Publicado 01/03/2026 09:10

Albares confirma que não há mortos nem feridos espanhóis nos bombardeamentos no Médio Oriente

Archivo - Arquivo - O ministro dos Negócios Estrangeiros, União Europeia e Cooperação, José Manuel Albares, durante uma coletiva de imprensa após a reunião do Conselho de Ministros, em 9 de setembro de 2025, em Madri (Espanha). O Ministério da Saúde levou
Carlos Luján - Europa Press - Arquivo

MADRID 1 mar. (EUROPA PRESS) - O ministro das Relações Exteriores, José Manuel Albares, informou neste domingo que não há vítimas espanholas no ataque dos EUA e de Israel ao Irã e na resposta posterior deste país, após uma reunião realizada por videoconferência com todos os embaixadores na região do Oriente Médio para avaliar a situação país por país.

“Neste momento, pelo que me foi transmitido, não há nenhum espanhol ferido, muito menos morto, todos estão bem dentro das circunstâncias”, indicou Albares, que estimou em 30.000 o número de espanhóis que se encontram na região do Oriente Próximo.

O ministro explicou em entrevista ao canal 24 Horas da RTVE que “as circunstâncias são muito diversas” nos diferentes países da região e analisou com os embaixadores do Irã, Israel, Líbano, Jordânia, Síria, Catar, Kuwait, Bahrein, EAU, Omã, Arábia Saudita, Iraque, Turquia, Azerbaijão e Armênia a situação atual no contexto da escalada militar após o ataque coordenado dos Estados Unidos e Israel contra o Irã, ao qual o regime dos aiatolás respondeu atacando o Estado hebreu e bases americanas nos países vizinhos.

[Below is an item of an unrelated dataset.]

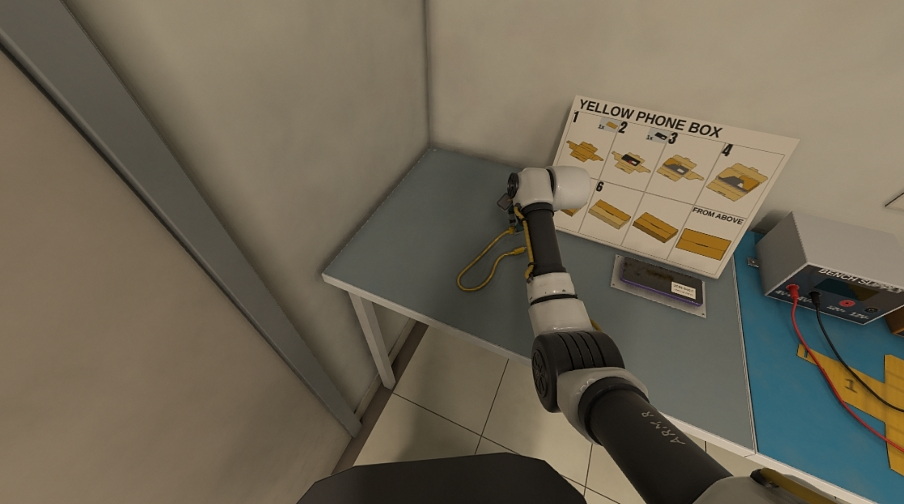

“Há alguns países que, neste momento, têm seu espaço aéreo aberto, como é o caso da Arábia Saudita, Jordânia e Omã, enquanto outros o têm fechado, como Catar, Emirados e, claro, Irã, e, portanto, as circunstâncias e situações são muito diversas”, destacou.

O ministro sublinhou que a ação dos Estados Unidos e de Israel “não tem cobertura legal”, uma vez que não é amparada por uma resolução do Conselho de Segurança e, portanto, o que pode acontecer é imprevisível. “Temos sido a favor de todas as sanções da União Europeia, incluindo as sanções à Guarda Revolucionária. E defendemos o direito à liberdade de expressão e à liberdade de manifestação dos iranianos e das mulheres iranianas, que o fazem com muito mais dificuldade e coragem”, indicou. “Mas, ao mesmo tempo, esta ação sem qualquer cobertura legal, é claro que não a acompanhamos. Porque a violência nunca traz paz, apenas caos”, destacou o ministro.